Francisco Javier Gómez Izquierdo

   

             Al fútbol español no hay quien le saque del cenagal al que le ha empujado el duopolio Real Madrid/Barça, y así no hay cosa que hagan los árbitros que no moleste a antimadridistas y antibarcelonistas. Los árbitros, siempre en entredicho por razones que ellos mismos alimentan, les faltaba un elemento infernal al que abrazarse para echar la culpa al demonio de sus incompetencias y aplaudieron el invento televisero del VAR. Así, lo que todos los días se ve en campos que no son Bernabéu o Nou Camp, ofende hasta el escándalo a los gendarmes de la culerada y la merengueda cuando les toca, como si ellos estuvieran vacunados y protegidos de los grandes disparates varísticos.


         Ayer, en el Real Madrid-Almería un tal señor Hernández, al que dicen extremeño y que hasta el año pasado en segunda división se le decía bruselense, vió e interpretó, al modesto parecer de servidor, muy bien las jugadas, pero como ha pasado con otros buenos árbitros a los que se les estropea nada mas llegar a la élite obligándolos a usar una desastrosa muleta que no necesitan, el señor Hernández fue reprendido y corregido en sus apreciaciones por otro señor Hernández, éste salido del colegio canario que siempre ha dado pintorescos referís. El Hernández del VAR, en plan sargento chusquero, conforme enseñanzas de don Mateu, suplantó el correcto proceder del teniente novato y a éste le acobardaron los trienios. El VAR, se utiliza sin sensatez y casi siempre para quitar autoridad al que debe tenerla. Ésta es verdad probada, y las verdades hay que procurarlas sin hacer trampas.

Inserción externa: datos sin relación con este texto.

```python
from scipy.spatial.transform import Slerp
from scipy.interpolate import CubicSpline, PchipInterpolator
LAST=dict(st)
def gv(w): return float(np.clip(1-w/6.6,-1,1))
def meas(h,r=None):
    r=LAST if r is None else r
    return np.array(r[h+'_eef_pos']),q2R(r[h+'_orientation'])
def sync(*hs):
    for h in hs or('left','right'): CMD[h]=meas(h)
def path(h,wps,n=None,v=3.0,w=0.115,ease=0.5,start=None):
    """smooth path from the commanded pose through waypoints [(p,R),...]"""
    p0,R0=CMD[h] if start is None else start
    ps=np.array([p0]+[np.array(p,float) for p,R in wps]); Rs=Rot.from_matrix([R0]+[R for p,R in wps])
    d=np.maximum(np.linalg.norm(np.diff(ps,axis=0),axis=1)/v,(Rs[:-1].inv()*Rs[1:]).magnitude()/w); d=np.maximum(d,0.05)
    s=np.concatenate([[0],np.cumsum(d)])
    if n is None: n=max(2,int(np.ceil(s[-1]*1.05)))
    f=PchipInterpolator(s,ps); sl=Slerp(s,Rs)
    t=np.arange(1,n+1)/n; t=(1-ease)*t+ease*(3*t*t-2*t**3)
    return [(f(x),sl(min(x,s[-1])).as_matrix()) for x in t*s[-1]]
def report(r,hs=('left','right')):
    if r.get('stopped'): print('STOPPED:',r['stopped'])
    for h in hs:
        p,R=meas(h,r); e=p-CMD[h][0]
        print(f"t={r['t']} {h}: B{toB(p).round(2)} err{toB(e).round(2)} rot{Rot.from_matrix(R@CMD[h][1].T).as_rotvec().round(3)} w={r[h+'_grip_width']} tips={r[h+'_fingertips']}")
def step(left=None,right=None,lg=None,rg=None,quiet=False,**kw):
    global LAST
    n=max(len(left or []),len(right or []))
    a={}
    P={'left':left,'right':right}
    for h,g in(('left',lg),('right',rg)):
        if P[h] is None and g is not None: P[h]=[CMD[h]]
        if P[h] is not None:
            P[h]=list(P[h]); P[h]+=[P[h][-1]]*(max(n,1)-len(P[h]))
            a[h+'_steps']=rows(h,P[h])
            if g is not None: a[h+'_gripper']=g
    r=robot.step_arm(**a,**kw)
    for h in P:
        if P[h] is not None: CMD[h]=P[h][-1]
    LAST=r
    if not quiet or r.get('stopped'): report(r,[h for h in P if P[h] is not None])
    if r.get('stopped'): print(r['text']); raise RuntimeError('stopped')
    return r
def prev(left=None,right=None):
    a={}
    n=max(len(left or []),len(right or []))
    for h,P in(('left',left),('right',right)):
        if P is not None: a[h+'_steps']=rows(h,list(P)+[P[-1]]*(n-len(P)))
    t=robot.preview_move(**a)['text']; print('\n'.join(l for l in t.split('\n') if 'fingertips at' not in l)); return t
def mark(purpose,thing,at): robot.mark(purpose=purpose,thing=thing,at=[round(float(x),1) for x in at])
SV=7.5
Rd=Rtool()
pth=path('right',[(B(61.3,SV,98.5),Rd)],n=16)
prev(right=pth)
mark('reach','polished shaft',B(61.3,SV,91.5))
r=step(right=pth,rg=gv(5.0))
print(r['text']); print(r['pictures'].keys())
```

      Nadie ha explicado el desaguisado del Bernabéu y la total pérdida de autoridad del "nuevo arbitraje" como Fali hace siete días tras el Cádiz-Valencia. El Cádiz va perdiendo 0/1 y Alcaraz saca una falta que da en el brazo pegado al cuerpo de Foulquier creo, en la barrera. El señor Díaz de Mera ve la involuntariedad de la mano pegada al cuerpo y así se lo dice a los jugadores gaditanos con gestos, pero el señor Jaime Latre, supongo que deseoso de notoriedad, interpreta cual exégeta bíblico la mano como penalty. El señor Latre en plan caudillista, convence casi ordenando al árbitro principal con argumentos ridículos que todo el que quiera oír puede escuchar, la voluntariedad del jugador ché. Fali, que sabe como todos los que nos gusta el fútbol que lo natural no tiene trampa, se lo soltó al locutor: "... nos favorece el penalty, pero él lo ha visto bien y un árbitro tiene que tener lo que hay que tener para mantener su criterio y yo creo que no tenía que haber ido a mirar. La cámara lenta miente, exagera y confunde mucho. Lo natural es lo natural y ahora que lo veo en el monitor, éso no es penalty".


       Si al fútbol se le aplica el reglamento del baloncesto, que sea así para todos y si en el penalty a Vinicius no se ve falta o faltita de Rudiguer y Joselu, tampoco se ha de atender a la mano en la cara a Bellingham en el inicio del que tuvo que ser 1/3, y que el Hernández principal vió perfectamente -¡eso sí! al natural, y no a cámara lenta-  a dos metros. ¿Qué és primero, las faltitas de Rudiguer y Joselu o la mano involuntaria de Kaiky, todo en la misma jugada? ¿Y el hombro? ¿Qué cosa es el hombro? ¿Si remata con el deltoides... cuánto deltoides es del brazo y cuanto del hombro? Es fama que en la facultad de Medicina de Córdoba, el mayor hueso de sus estudiantes era la asignatura de Anatomía de un tal Lancho, tormento de médicos que lo recuerdan como un ogro sabio. Tendría que preguntarse al profesor Lancho si el gol de Vinicius es mano u hombro, pero este hombre inhabilitaría a perpetuidad a locutores, tribuletes, jugadores y lo que es peor, a los árbitros opinantes sobre el deltoides y el hombro.


      No sé si ustedes son conscientes de que la perversa utilización del artefacto arbitral será tema preferente en los palacios culés y no en la cabaña almeriense, porque ayer se pitó contra el Barça, como en la mano de Le Norman en el Nou Camp se arbitró contra el Real Madrid. Mientras el Almería, el Celta, el Cádiz... padecen en sus carnes lo que nunca imaginarán en las suyas Madrid y Barça.


         Pensaba que no sabía odiar. Sí. Odio el VAR. Yo, como Aspas, lo destruiría. Sin remordimientos y sin arrepentimiento. Creo que el fútbol me lo agradecería.